Pythonでディープラーニングを実装する際に使用できる深層学習ライブラリTensorFlow、Kerasの概要について解説します。
深層学習ライブラリ
ディープラーニングをPythonで実装する際に、使用されるライブラリを深層学習ライブラリと言います。ここで深層学習ライブラリという言葉は「フレームワーク」と呼ばれるモジュール群やフレームワークを使用するための「高水準API」をまとめて使われます。
有名どころでいうとTensorFlow、Keras、Pytorchといったものがあります。
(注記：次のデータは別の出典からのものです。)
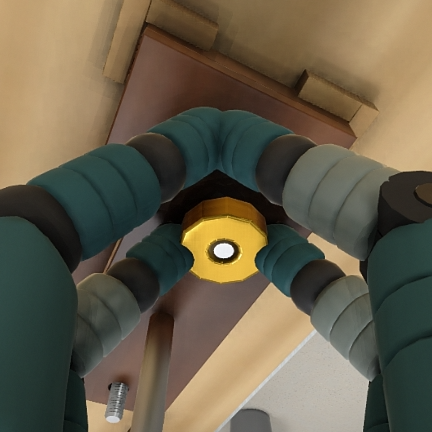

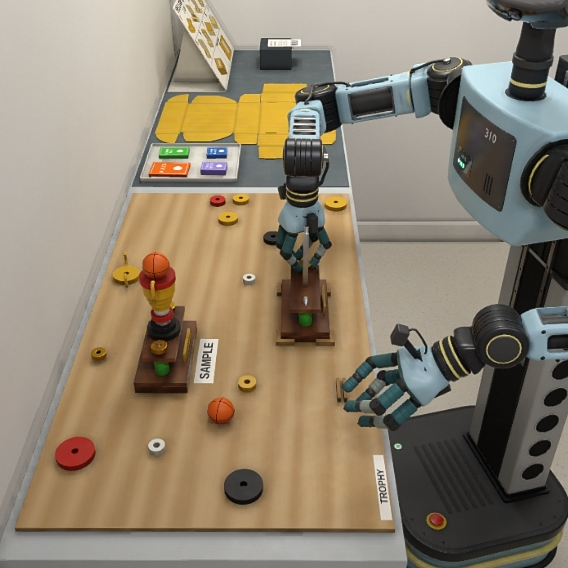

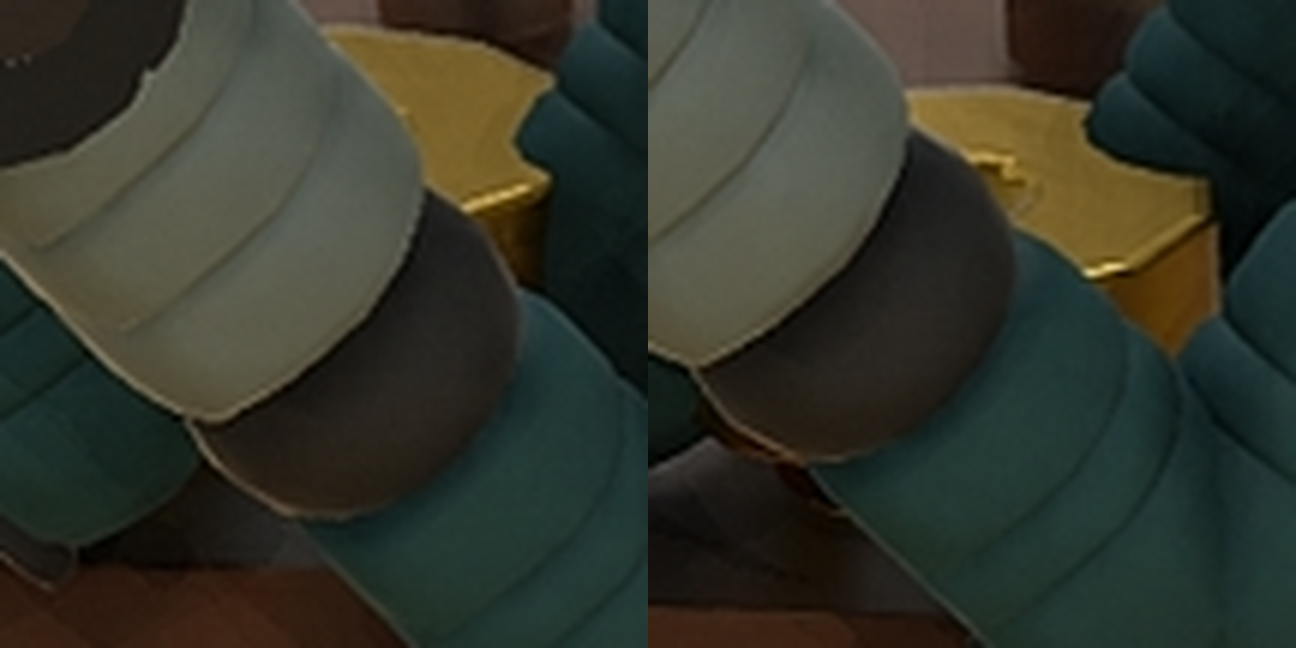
一番ユーザー数が多いライブラリはTensorflow、Kerasと言われています。また、近年ではPytorchが研究者などにとても人気があるライブラリで、最新の研究のプログラムはPytorchで実装されていたりします。ちなみに、ディープラーニングではない機械学習ライブラリとして有名なものとしてはscikit-learnがあります。
本記事では、ディープラーニングライブラリの中からTensorflow、Kerasについてそれぞれ概要と関係性について説明します。
TensorFlow、Kerasの概要
TensorFlowとは
TensorFlowは、Googleによって開発されているPythonベースのオープンソース機械学習ライブラリです。機械学習と言えば、まずNumPyという感じがしますが、TensorFlowはNumPyを超える機能を持っています。例えば以下のような項目です。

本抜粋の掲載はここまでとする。